She didn’t attend my college graduation. She called after to say that she couldn’t find a parking spot so she just left. Pretty typical. She did the same at my high school graduation.

I’ll never forget when one of the many times she had wrecked her vehicle. I had just given her money to buy it. It was an older Honda, and it was not the prettiest car but very sufficient for her to find a job with, at the least. She ran clear off of a straight road, right into a mailbox. The only fucking mailbox for miles. How? Oh, just wait….

“I vaguely remember there being a doggie in the road. I sure hope I missed it.” Now, I’ve ridden in a car numerous times with Dawn. She don’t stop for nothing; she don’t stop for mammals, mobiles, or your momma. I just knew she had to have been texting and clearly under the influence; therefore, I asked.

“Dawn, did they give you a drug test?” The all too familiar glance she took out the window as if Jesus himself was there to bail her out of that moment melted across her face. I knew what was coming…

“Uh, yeah. Actually they did. It didn’t come out right. I think people have been putting drugs in my food. I just don’t know why, I’ve been good”.

I took one glance at the nurse there, who clearly wanted to die. And then I lost it.

“DAWN, AIN’T NO FUCKING WAY THAT PEOPLE ARE PUTTING METH IN YOUR CHEESEBURGERS.” Out goes the nurse. Then out went me.

She took the insurance money from her wrecked Honda and purchased a newer Ford Mustang… and she wrapped it around a telephone pole a couple of weeks later.

We had an interesting relationship. I took care of a ton of things for her financially. She meant well, but she just didn’t do well. I’d receive a phone call that either went one of two ways:

“Hey DeRae, it’s Dawn. Your Mother (I have no idea why she felt the need to specify every damn time). I’m just seeing what you’re doing. Are you still in college? Can I borrow some money?” Or I got cussed out for being a piece of shit. It just depended on what day it was and how she was feeling.

People always had something to say. I have news for y’all: not everything is black and white.

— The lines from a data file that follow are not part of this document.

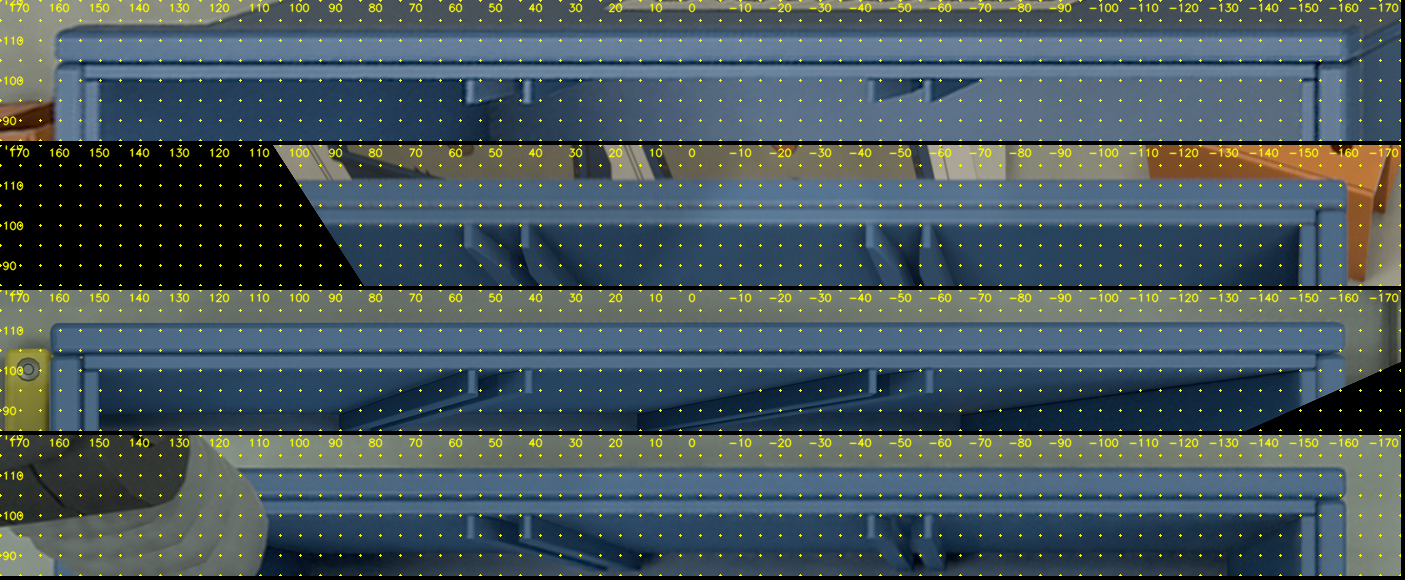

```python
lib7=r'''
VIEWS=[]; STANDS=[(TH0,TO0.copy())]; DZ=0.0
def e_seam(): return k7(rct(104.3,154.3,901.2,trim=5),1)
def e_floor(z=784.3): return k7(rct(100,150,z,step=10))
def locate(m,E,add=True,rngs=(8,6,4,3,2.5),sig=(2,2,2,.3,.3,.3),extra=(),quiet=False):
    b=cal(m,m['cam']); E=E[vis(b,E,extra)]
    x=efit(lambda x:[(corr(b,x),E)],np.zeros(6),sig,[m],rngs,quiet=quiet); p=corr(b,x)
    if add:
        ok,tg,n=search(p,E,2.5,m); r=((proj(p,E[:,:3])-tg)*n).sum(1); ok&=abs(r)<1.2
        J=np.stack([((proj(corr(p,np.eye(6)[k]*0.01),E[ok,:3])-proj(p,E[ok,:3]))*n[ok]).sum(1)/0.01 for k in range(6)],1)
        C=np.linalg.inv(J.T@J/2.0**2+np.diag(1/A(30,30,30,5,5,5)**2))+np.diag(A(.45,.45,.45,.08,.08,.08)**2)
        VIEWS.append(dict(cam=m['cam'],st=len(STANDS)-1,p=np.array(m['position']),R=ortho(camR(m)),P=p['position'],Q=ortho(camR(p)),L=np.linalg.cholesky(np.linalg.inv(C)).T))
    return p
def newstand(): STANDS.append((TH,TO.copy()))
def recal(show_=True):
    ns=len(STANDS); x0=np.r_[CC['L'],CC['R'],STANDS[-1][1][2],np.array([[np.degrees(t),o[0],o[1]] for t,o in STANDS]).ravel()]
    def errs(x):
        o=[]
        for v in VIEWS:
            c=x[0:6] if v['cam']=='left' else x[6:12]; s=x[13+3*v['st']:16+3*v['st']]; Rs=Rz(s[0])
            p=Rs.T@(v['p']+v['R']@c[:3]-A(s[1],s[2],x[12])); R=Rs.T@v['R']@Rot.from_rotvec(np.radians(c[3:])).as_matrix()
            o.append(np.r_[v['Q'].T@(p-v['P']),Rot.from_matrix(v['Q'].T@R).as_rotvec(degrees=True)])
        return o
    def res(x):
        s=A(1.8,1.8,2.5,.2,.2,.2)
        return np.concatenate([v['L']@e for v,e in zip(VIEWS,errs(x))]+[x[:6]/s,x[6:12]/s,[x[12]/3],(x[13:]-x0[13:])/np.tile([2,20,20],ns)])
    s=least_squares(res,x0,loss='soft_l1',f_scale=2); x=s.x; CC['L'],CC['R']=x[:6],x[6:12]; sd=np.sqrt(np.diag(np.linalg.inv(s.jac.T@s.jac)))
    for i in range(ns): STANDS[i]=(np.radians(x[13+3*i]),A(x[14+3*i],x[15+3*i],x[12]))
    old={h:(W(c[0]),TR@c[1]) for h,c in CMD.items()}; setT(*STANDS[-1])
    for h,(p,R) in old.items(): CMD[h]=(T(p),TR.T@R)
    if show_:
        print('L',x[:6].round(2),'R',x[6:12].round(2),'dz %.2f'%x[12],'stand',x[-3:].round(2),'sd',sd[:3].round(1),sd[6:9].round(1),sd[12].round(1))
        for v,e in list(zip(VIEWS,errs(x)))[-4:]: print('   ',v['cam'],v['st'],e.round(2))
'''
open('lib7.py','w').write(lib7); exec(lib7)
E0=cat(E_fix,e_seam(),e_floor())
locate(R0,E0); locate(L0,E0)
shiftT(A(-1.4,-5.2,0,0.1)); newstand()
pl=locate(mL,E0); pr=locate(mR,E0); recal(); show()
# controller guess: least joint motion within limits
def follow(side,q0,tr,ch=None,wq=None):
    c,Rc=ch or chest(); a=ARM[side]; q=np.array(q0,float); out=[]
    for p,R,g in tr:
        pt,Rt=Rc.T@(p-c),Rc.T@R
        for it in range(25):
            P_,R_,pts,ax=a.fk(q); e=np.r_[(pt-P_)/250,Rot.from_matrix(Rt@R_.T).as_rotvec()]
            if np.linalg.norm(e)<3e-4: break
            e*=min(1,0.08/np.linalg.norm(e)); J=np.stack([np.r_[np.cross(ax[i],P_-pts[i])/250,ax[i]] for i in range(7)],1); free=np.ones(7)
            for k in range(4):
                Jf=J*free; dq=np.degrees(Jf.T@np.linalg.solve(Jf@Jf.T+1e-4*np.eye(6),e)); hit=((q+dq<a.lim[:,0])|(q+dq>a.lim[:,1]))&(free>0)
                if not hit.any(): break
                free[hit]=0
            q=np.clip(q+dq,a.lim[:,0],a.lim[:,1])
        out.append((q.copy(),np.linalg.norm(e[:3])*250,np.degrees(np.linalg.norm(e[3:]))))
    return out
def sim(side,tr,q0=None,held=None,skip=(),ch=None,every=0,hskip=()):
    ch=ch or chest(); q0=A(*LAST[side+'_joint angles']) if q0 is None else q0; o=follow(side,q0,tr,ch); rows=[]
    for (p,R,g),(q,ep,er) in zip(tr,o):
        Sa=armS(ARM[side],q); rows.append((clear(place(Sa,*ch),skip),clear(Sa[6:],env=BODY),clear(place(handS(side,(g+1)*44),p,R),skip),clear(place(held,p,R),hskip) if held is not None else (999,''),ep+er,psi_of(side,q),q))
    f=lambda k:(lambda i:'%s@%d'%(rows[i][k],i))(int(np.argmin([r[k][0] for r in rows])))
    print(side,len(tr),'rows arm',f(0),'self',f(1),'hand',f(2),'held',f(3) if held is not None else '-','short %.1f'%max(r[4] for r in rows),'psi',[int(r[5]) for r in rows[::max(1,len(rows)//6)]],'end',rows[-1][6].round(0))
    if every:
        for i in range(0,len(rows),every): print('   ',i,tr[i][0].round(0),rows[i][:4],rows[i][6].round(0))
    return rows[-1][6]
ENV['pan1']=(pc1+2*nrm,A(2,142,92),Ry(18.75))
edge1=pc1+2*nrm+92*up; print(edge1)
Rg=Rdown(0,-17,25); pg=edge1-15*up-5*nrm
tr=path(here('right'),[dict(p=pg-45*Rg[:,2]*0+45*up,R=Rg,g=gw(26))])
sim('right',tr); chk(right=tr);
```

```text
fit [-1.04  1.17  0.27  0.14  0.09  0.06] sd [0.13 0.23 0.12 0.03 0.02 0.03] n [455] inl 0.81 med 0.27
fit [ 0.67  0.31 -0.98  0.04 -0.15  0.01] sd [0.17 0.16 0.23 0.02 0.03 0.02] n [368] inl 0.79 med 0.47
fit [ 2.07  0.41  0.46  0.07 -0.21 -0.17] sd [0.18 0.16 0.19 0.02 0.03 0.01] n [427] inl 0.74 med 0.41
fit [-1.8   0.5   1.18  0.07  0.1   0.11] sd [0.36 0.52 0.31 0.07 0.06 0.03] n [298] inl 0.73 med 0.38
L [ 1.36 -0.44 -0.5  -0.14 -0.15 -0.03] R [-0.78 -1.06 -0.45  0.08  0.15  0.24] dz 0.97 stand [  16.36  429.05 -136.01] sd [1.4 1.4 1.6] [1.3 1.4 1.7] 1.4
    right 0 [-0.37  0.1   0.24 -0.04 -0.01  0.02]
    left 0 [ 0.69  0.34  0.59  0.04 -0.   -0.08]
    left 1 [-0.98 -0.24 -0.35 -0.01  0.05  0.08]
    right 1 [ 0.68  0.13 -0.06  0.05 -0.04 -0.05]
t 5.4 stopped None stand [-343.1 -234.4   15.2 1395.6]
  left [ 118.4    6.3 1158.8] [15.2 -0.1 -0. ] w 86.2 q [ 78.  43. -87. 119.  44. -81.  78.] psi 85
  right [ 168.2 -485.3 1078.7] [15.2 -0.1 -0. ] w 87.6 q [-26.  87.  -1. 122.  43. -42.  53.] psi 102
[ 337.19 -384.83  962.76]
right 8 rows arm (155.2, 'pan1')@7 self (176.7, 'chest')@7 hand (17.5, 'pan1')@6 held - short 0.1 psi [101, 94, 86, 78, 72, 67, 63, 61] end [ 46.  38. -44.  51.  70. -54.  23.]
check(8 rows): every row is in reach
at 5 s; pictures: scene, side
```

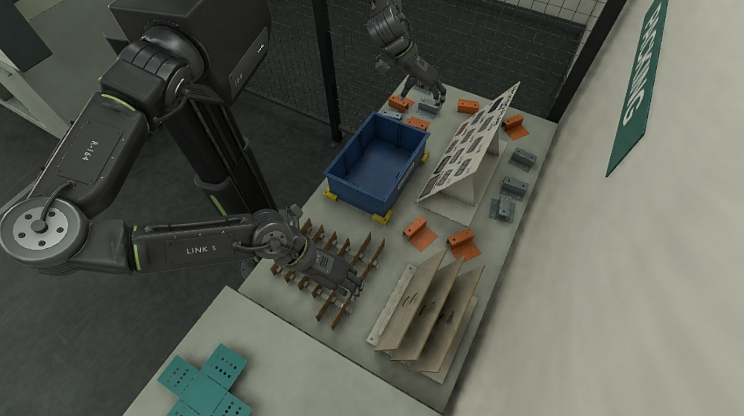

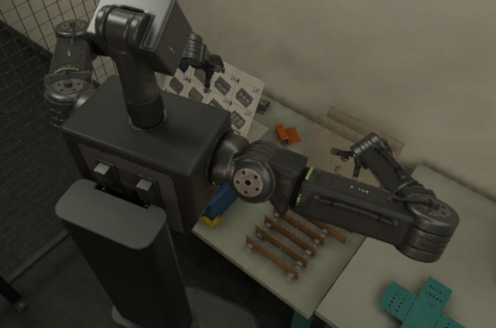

Not all mothers are created equal. Not every situation has this clear, shiny solution that you can flip to the last chapter of the fairy tale to find. My life was never a clear story. I don’t owe anyone a sappy explanation of why I did/do the things I do. If anything, I owe the people that were there when she wasn’t. Every football game. Every awards ceremony. Every graduation. Every birthday.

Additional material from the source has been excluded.